Hace 25 años que la editorial que acaba de censurarse a sí misma publicó El adversario, de Emmanuel Carrère. Vale la pena echar un vistazo al documental El escritor y el asesino (Filmin), que reconstruye la relación entre Carrère y Jean-Claude Romand. Se sabrá cómo Carrère llama a Roland «Querido señor» en su correspondencia, provocando, por cierto, el reproche estupefacto del periodista Michel Polac, en una edición del Bouillon de culture de Bernard Pivot. Cómo reconoce haberse referido al asesino «menos como alguien que hizo algo terrible que como alguien a quien le pasó algo terrible». Cómo declara que llegó a sentir por él «una especie de compasión». Y cómo, en fin, describió su matanza en la primera carta que le escribió: «Lo que usted ha hecho no es, a mi entender, la obra de un criminal ordinario ni tampoco la de un loco, sino la de un hombre empujado hasta el fondo por fuerzas que le superan». Así pues este Martín debería contestar «no, a dios gracias no lo soy» a la ignorancia resentida que le ha reprochado no ser Carrère.

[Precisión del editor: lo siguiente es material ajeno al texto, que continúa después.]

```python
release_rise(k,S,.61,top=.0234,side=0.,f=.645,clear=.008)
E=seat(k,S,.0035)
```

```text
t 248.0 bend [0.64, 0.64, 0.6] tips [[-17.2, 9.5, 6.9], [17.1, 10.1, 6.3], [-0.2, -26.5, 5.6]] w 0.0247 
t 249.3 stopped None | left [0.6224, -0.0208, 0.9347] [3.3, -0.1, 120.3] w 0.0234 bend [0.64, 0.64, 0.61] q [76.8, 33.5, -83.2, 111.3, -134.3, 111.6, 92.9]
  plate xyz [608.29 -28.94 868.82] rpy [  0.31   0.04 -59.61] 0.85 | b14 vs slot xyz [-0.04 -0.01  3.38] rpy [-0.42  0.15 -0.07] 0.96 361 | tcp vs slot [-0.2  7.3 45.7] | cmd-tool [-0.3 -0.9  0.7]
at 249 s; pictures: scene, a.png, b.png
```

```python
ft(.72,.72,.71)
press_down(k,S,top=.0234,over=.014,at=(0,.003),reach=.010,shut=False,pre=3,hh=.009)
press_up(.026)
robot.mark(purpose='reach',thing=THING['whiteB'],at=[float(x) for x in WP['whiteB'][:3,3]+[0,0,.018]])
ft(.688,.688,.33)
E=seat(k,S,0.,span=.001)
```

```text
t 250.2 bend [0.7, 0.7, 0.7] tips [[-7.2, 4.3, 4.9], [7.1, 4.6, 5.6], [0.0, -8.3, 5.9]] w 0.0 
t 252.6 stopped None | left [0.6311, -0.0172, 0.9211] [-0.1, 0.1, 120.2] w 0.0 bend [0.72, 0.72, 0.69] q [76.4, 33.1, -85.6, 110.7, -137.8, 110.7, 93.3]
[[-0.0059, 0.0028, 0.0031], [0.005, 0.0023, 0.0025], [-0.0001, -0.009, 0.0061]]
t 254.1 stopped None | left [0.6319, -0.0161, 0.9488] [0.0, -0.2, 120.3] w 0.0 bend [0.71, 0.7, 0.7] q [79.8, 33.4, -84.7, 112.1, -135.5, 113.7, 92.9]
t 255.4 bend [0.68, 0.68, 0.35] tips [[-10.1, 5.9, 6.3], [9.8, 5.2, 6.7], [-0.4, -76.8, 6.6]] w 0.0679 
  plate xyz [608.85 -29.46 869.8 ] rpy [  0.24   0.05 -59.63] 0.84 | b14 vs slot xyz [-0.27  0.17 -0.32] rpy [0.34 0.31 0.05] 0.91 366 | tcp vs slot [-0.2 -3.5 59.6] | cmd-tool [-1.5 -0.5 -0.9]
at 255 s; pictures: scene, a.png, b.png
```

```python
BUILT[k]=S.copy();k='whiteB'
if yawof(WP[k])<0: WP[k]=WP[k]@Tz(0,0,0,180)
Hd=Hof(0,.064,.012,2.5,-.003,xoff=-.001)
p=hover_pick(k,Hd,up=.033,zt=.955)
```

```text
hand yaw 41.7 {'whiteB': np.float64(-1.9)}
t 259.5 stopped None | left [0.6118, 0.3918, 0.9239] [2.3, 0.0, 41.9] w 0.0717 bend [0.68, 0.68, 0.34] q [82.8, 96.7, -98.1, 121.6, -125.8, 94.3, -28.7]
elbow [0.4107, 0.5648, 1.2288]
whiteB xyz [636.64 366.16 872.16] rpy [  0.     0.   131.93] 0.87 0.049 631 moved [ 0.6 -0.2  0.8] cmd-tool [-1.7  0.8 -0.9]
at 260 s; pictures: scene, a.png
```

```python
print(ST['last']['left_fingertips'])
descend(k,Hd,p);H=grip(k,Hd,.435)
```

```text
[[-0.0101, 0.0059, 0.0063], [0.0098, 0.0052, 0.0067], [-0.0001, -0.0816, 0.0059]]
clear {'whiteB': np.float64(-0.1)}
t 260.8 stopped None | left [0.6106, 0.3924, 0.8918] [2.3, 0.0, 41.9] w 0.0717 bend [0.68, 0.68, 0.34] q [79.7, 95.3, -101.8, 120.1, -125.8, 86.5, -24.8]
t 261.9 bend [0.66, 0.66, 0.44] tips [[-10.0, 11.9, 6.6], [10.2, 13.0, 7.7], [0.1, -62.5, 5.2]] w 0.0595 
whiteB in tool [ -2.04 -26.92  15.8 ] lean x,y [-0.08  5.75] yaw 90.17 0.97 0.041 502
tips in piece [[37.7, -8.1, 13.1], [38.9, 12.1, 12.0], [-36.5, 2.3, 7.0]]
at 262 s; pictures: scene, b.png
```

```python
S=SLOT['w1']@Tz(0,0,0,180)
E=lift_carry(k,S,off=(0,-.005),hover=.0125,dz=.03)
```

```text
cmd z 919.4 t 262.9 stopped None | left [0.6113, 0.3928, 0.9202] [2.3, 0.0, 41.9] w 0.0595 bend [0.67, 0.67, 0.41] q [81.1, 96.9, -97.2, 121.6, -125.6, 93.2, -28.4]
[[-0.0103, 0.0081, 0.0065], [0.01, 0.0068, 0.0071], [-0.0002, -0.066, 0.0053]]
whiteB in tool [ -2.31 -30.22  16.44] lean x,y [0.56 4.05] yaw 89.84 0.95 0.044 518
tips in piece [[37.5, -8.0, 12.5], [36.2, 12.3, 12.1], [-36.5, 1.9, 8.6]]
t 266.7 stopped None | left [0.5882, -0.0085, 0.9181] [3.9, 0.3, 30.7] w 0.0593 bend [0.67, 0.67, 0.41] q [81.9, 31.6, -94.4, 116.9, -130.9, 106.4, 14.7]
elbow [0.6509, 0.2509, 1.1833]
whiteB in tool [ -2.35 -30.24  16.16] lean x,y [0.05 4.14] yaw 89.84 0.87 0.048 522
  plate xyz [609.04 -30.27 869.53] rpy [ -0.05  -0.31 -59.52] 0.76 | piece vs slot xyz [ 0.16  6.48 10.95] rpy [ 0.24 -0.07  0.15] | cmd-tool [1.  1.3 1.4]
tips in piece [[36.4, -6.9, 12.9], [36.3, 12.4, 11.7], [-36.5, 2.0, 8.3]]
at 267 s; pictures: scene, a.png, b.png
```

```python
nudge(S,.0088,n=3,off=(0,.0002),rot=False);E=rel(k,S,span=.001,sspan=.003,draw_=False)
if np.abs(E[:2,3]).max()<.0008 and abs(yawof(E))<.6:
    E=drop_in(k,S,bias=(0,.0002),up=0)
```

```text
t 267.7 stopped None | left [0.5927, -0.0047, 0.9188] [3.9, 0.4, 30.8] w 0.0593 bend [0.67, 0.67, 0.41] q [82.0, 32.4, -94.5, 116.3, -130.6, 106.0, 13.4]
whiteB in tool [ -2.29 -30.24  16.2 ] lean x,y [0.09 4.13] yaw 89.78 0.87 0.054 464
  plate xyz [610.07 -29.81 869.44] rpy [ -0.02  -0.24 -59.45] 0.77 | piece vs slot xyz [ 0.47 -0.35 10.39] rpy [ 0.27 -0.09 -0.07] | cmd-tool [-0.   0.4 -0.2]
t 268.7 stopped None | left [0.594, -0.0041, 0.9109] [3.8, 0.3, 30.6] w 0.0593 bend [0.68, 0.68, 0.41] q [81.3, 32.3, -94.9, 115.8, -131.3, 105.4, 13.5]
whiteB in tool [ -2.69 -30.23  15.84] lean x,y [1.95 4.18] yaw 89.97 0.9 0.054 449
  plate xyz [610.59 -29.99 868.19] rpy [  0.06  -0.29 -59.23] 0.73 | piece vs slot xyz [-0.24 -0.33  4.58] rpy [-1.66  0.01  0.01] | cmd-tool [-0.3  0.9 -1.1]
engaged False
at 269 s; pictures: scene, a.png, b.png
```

Las ideas del escritor francés sobre el crimen correspondían, y me temo que siguen haciéndolo, al más banal pensamiento literario. Y son una muestra de lo que el llamado progresismo piensa sobre el Mal. Justamente es en este punto en el que Martín no calibró bien ni sus fuerzas ni l'air du temps, fiado a la clásica visión progresista del Mal. El llamado progresismo sigue negando la existencia del Mal, porque admitirlo le parece propio de gente reaccionaria, y hace tabla rasa de la responsabilidad del malvado. Y no, obviamente, al modo determinado y biologista de Sapolsky, que detesta, sino al de la pensadora Janette Anne Dimech: «El mundo (la derecha) le hizo así». En consecuencia admite, y hasta supura, la fascinación del Mal e incluso legitima cualquier acercamiento a él, invocando la atracción del abismo e idioteces adyacentes a la verdad poética.
Salvo.
Salva sea la parte del crimen que implica a un hombre contra una mujer, actúe de modo directo o por delegación, en eso que nuestras capellanas llaman la violencia vicaria. Entonces el Mal existe y está prohibido.